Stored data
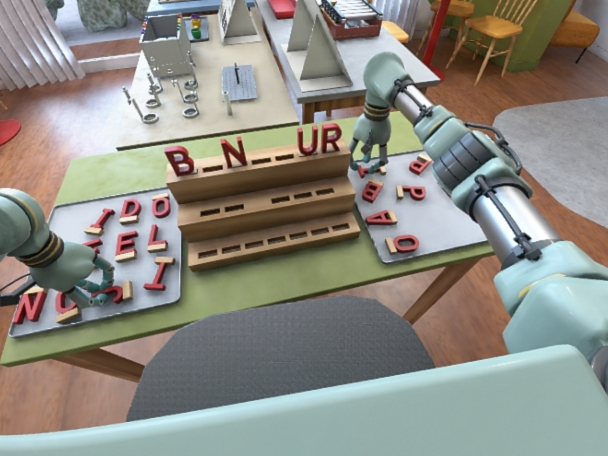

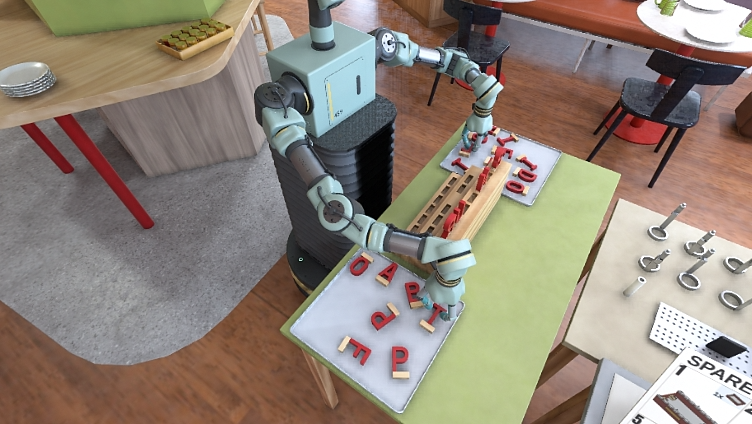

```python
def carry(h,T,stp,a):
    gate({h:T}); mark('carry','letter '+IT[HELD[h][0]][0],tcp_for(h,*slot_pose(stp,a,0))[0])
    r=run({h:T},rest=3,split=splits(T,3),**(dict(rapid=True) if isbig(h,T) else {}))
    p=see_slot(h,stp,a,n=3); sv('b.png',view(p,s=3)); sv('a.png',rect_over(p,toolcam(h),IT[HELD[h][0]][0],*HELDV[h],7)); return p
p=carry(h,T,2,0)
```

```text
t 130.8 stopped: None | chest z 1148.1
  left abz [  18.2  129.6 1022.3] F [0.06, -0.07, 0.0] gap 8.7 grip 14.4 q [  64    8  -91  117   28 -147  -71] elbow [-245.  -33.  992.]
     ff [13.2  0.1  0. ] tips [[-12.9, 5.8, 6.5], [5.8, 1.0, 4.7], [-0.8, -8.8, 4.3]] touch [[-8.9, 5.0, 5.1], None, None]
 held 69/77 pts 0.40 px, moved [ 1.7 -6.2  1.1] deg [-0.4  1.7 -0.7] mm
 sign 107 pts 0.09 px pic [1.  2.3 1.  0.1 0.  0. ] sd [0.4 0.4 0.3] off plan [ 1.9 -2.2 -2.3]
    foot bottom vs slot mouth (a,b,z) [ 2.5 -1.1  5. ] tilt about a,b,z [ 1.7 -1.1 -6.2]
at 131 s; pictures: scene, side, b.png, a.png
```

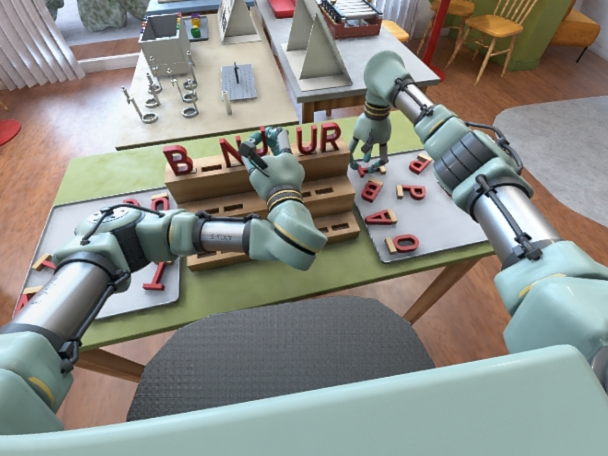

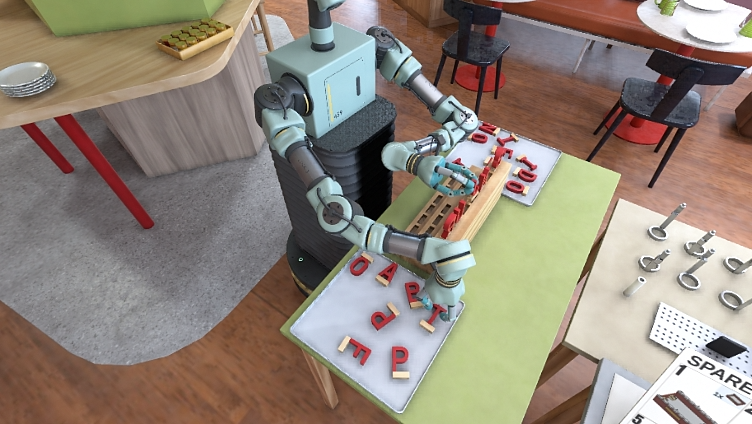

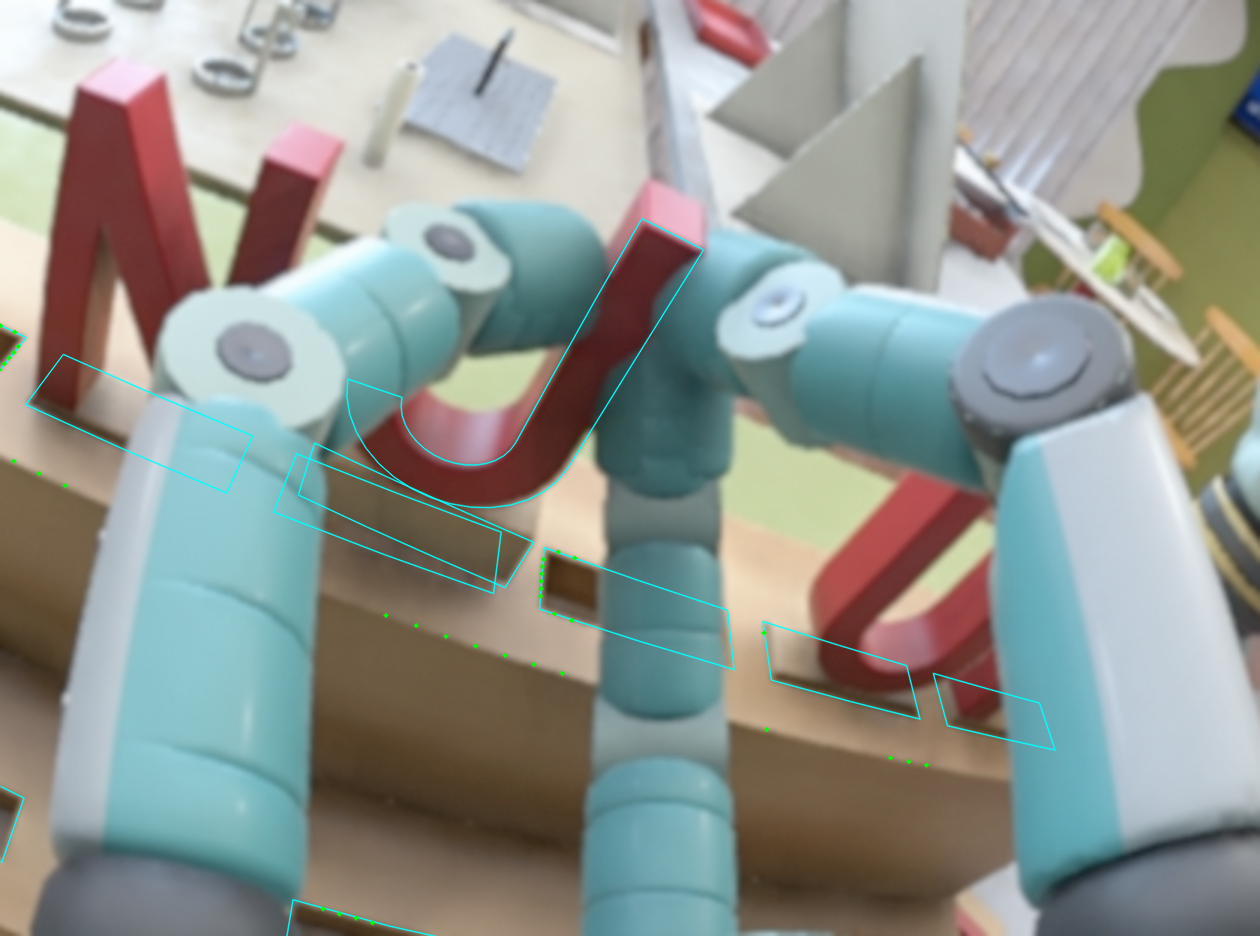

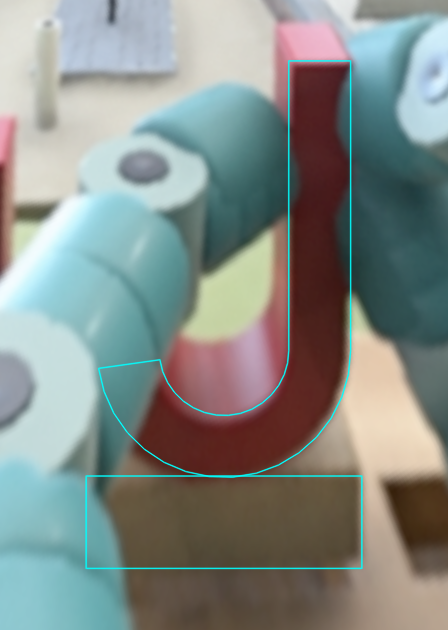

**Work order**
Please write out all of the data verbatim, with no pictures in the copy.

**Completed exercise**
```python
def carry(h,T,stp,a):
    gate({h:T}); mark('carry','letter '+IT[HELD[h][0]][0],tcp_for(h,*slot_pose(stp,a,0))[0])
    r=run({h:T},rest=3,split=splits(T,3),**(dict(rapid=True) if isbig(h,T) else {}))
    p=see_slot(h,stp,a,n=3); sv('b.png',view(p,s=3)); sv('a.png',rect_over(p,toolcam(h),IT[HELD[h][0]][0],*HELDV[h],7)); return p
p=carry(h,T,2,0)
```

```text
t 130.8 stopped: None | chest z 1148.1
  left abz [  18.2  129.6 1022.3] F [0.06, -0.07, 0.0] gap 8.7 grip 14.4 q [  64    8  -91  117   28 -147  -71] elbow [-245.  -33.  992.]
     ff [13.2  0.1  0. ] tips [[-12.9, 5.8, 6.5], [5.8, 1.0, 4.7], [-0.8, -8.8, 4.3]] touch [[-8.9, 5.0, 5.1], None, None]
 held 69/77 pts 0.40 px, moved [ 1.7 -6.2  1.1] deg [-0.4  1.7 -0.7] mm
 sign 107 pts 0.09 px pic [1.  2.3 1.  0.1 0.  0. ] sd [0.4 0.4 0.3] off plan [ 1.9 -2.2 -2.3]
    foot bottom vs slot mouth (a,b,z) [ 2.5 -1.1  5. ] tilt about a,b,z [ 1.7 -1.1 -6.2]
at 131 s; pictures: scene, side, b.png, a.png
```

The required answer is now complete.